Ignatian Reflections

30 August 2015 «

Written by Raymond Gawronski S.J. | Aug 30, 2015 4:00:00 AM

30 August 2015

Twenty-Second Sunday in Ordinary Time

 

When Soviet cosmonaut Yuri Gagarin returned from outer space, there were stories about whether or not he had seen God “up there.” A joke held that the Russian premier asked if he had seen God, and Gagarin said: “Yes, but don’t tell anyone.” When the Russian patriarch asked the same question Gagarin said: “No, but don’t tell anyone.”

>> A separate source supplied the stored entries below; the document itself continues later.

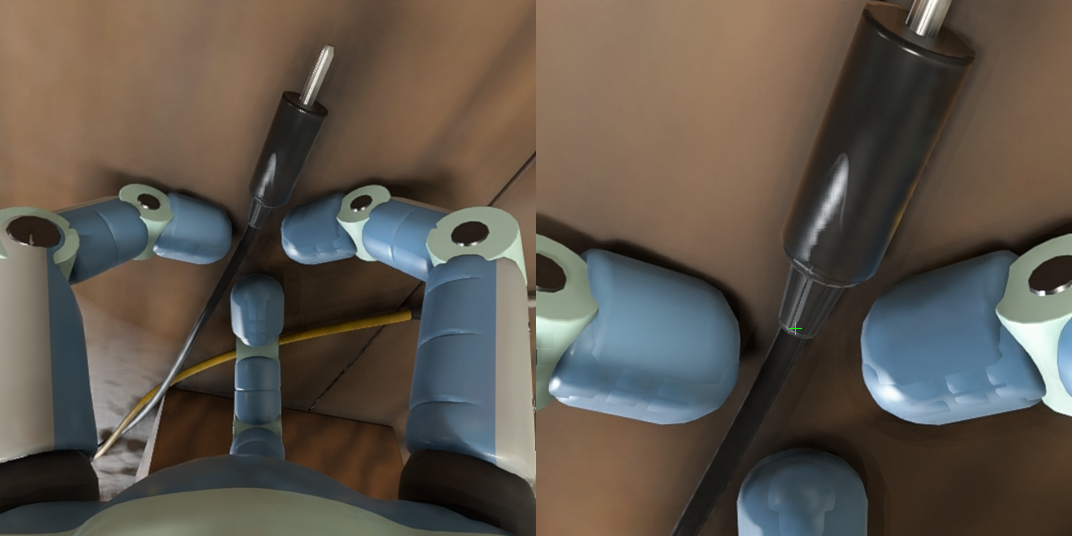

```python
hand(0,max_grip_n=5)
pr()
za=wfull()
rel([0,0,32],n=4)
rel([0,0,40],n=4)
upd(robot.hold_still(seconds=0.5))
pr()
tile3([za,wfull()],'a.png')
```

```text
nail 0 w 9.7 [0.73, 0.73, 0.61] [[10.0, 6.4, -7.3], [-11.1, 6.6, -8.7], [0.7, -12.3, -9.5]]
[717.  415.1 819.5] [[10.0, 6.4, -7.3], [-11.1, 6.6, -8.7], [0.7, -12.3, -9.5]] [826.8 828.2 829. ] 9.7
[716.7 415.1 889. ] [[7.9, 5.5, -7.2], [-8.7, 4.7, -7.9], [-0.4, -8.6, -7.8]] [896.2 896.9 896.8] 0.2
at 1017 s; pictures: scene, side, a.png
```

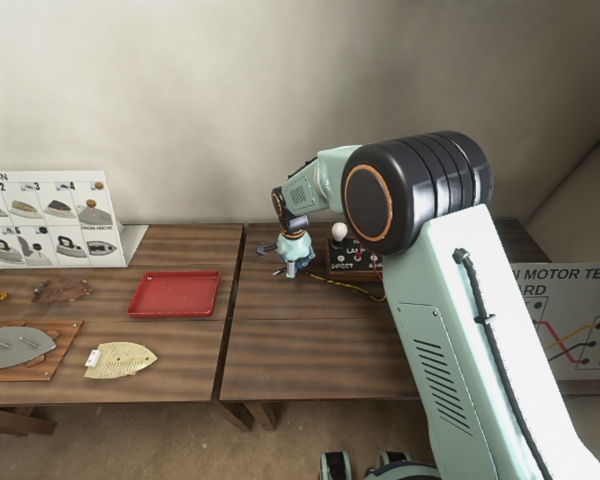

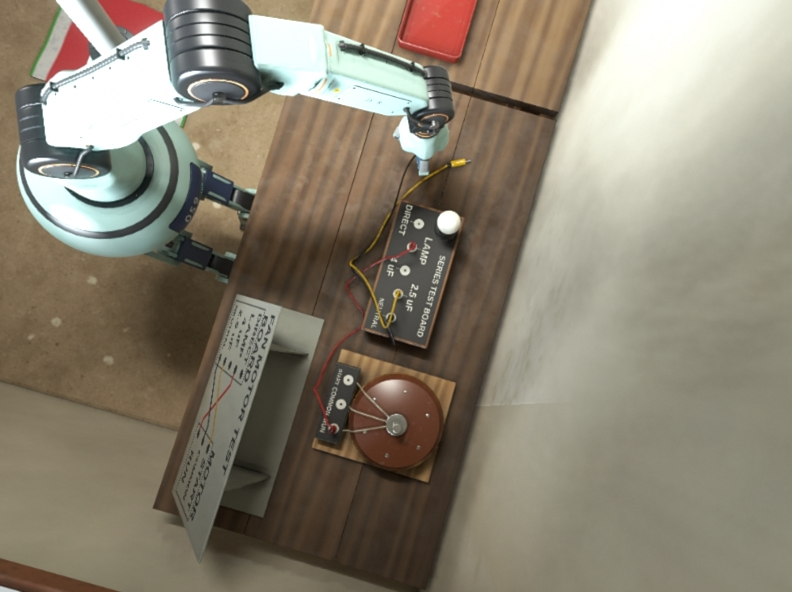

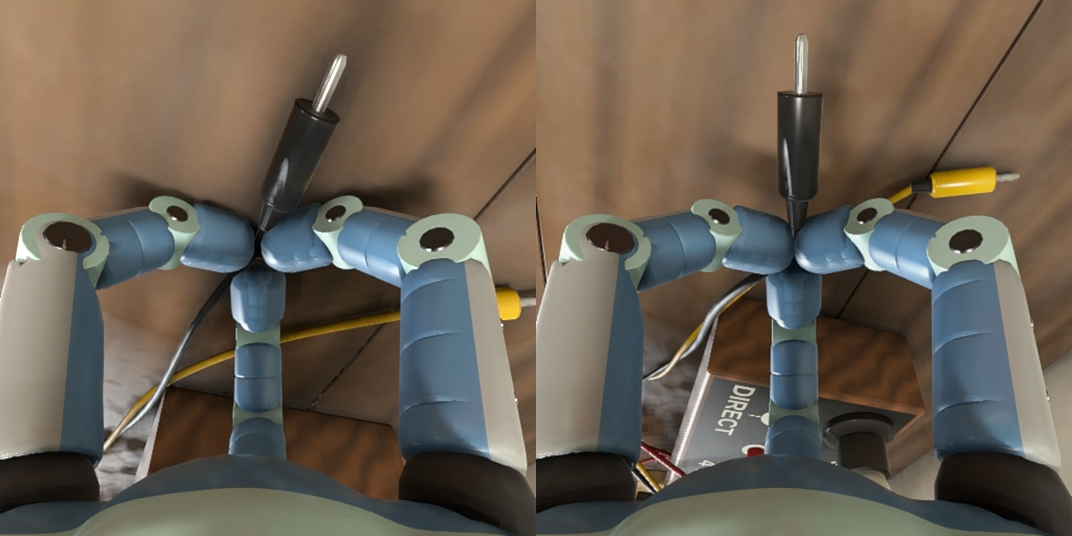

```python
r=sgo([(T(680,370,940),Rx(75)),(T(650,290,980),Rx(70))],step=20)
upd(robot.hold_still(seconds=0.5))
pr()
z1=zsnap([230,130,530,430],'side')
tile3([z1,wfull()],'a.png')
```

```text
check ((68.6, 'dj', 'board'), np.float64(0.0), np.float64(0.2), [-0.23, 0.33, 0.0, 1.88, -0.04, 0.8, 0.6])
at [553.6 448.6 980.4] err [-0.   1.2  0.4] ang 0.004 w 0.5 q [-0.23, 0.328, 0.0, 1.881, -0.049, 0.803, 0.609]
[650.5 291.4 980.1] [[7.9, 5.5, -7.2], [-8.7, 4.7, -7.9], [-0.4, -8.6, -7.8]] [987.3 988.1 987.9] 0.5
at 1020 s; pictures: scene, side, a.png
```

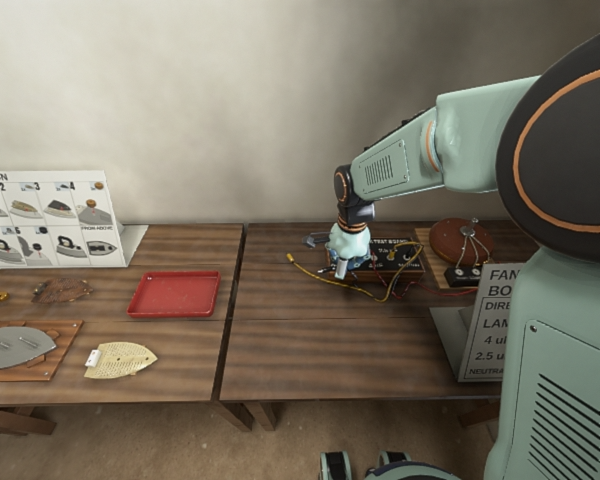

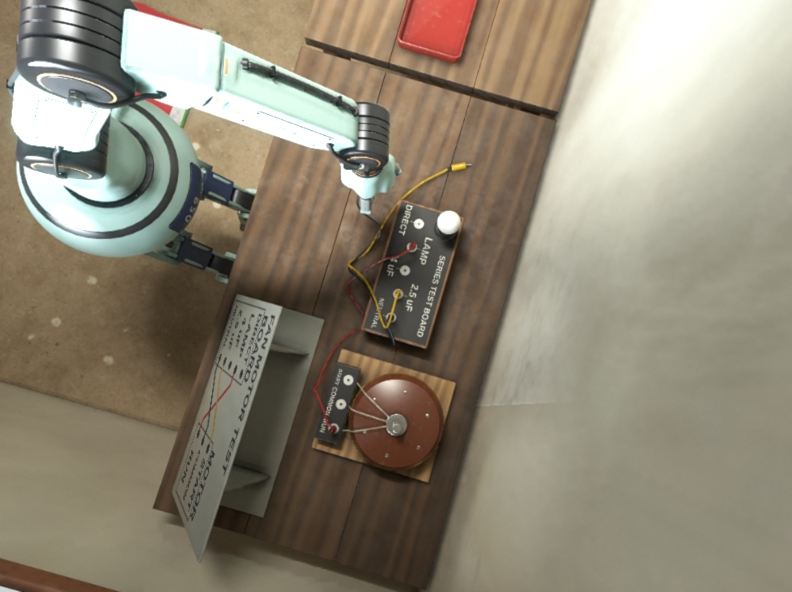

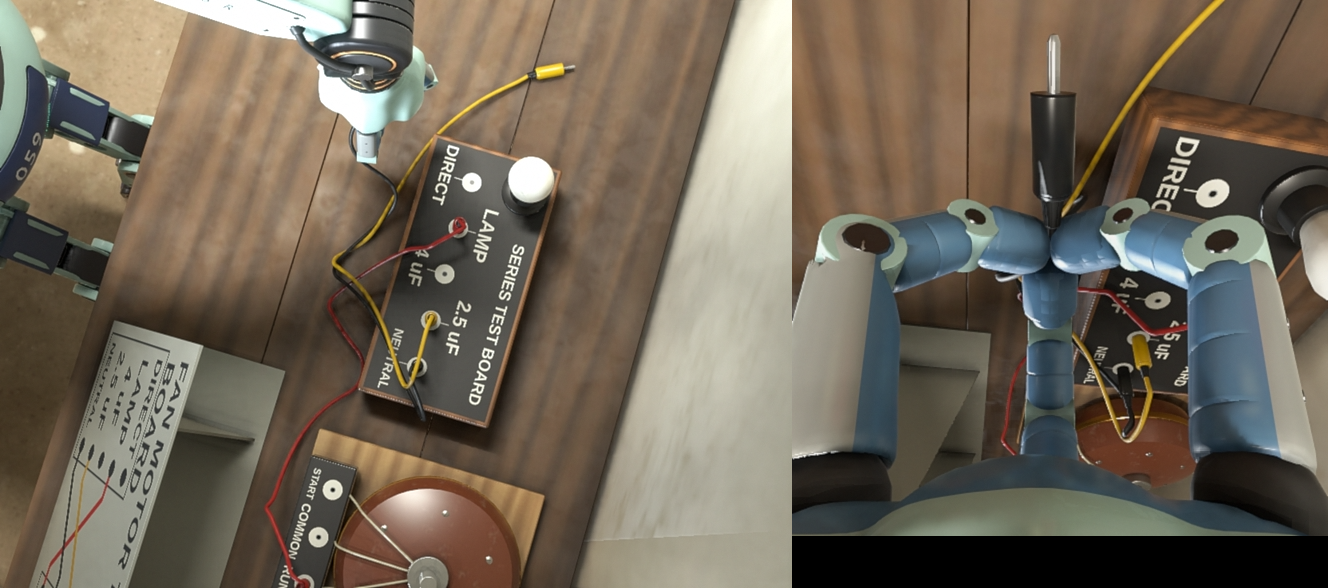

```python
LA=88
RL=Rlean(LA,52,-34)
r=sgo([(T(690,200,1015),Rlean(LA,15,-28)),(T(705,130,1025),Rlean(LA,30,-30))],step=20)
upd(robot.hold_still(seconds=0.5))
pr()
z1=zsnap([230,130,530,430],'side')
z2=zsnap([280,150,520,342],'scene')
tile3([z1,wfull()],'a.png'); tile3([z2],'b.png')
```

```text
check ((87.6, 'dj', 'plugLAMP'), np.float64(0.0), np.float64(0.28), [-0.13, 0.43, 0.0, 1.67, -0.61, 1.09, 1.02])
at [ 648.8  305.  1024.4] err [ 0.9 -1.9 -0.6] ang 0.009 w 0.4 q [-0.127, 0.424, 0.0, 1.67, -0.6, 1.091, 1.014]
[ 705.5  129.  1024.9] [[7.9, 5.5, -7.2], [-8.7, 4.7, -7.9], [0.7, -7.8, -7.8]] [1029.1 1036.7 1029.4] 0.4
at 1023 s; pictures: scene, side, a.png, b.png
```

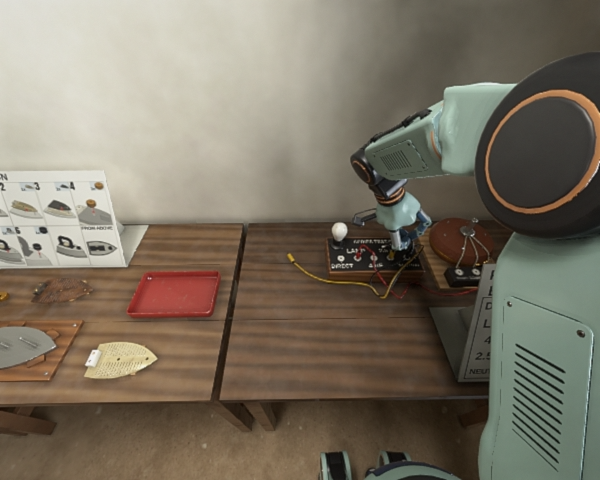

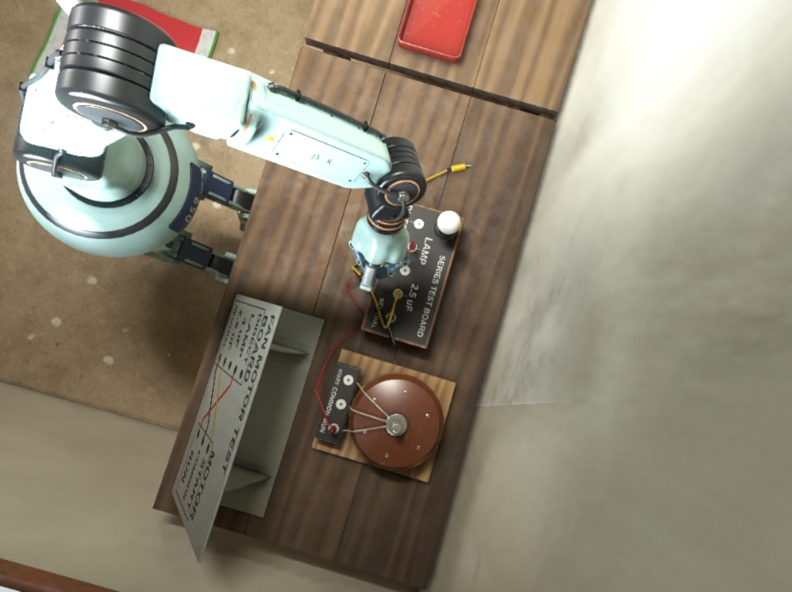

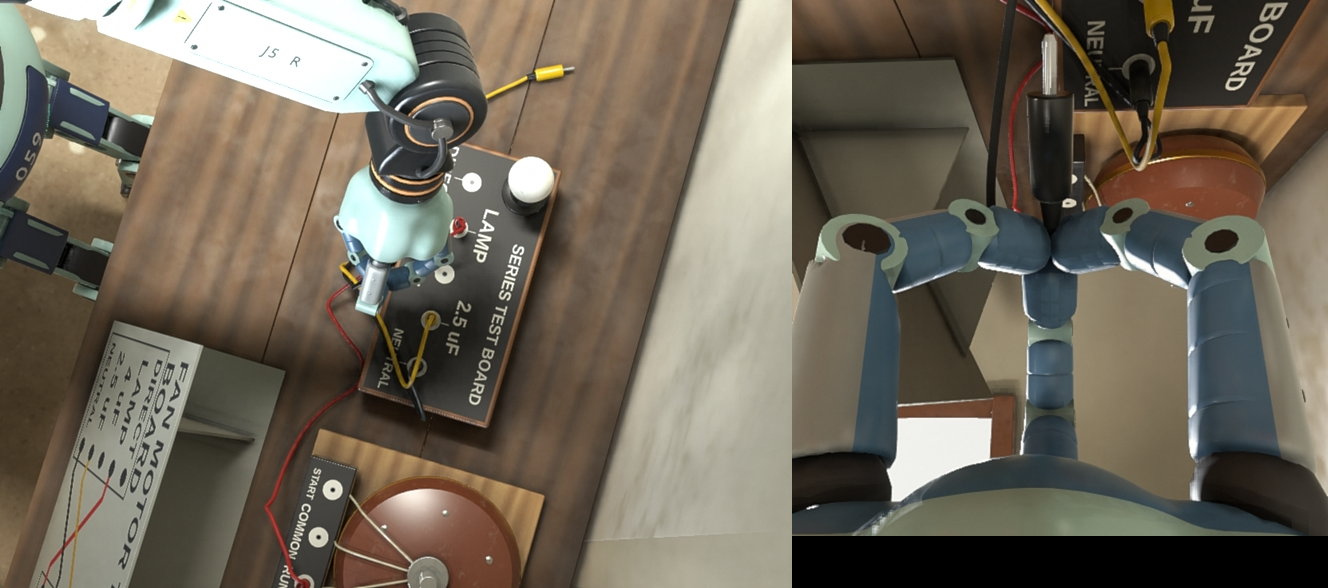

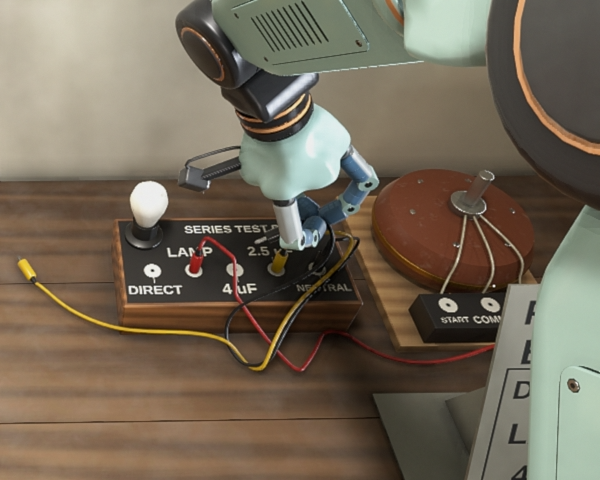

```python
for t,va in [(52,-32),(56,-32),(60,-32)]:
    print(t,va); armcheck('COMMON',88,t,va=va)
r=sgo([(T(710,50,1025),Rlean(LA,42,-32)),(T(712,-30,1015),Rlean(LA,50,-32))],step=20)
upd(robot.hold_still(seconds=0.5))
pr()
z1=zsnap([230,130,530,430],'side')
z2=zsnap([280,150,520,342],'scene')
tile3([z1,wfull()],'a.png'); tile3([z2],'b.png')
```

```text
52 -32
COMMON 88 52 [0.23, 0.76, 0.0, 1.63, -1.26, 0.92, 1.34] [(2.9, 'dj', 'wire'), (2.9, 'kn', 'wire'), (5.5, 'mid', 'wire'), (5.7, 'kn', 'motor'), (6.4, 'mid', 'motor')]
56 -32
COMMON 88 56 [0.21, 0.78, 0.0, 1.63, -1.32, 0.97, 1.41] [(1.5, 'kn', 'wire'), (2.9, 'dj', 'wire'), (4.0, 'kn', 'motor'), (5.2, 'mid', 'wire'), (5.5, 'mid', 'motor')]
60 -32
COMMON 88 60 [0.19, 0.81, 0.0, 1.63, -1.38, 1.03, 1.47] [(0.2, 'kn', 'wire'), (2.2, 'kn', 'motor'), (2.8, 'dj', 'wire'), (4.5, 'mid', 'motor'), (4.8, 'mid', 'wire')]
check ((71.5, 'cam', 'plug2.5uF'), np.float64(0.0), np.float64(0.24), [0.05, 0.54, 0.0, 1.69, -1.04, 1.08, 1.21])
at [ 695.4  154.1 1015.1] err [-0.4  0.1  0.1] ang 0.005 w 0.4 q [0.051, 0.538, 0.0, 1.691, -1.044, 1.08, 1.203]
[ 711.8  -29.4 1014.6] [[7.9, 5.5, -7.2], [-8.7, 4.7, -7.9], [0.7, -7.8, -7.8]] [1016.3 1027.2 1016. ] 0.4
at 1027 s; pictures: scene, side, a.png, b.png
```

God “up there.” Though we smile at what seems naivete, we have within us a sense that God is indeed “up there.” And of course He is, but “up there” in a qualitative, not quantitative sense. God is not one being among other beings, not a fixture in the universe. One could travel to the end of all creation – and still not find God as God, because God is other than his creation, other than the universe. He is superior beyond words, and simply put, He is “up there.” Beyond any “up” we can imagine, and beyond any “there” we can locate: but He is.

And He has spoken to us, through His prophets, in and through His Son. And the message has the same presupposition: we are God’s, and He has priority over all else that is. The world is a fallen place, always turning away from God: man, steward of the world, is in a state of rebellion against God, misled by the pride of the devil, who has a field-day in and through human hearts, who, because of slavery to darkness, want the darkness to be the last word. But it is not. That belongs to God alone, who bids us to “care for orphans and widows in their affliction, and to keep oneself unstained by the world.”

Is there a God “up there?” Yes. Tell everyone.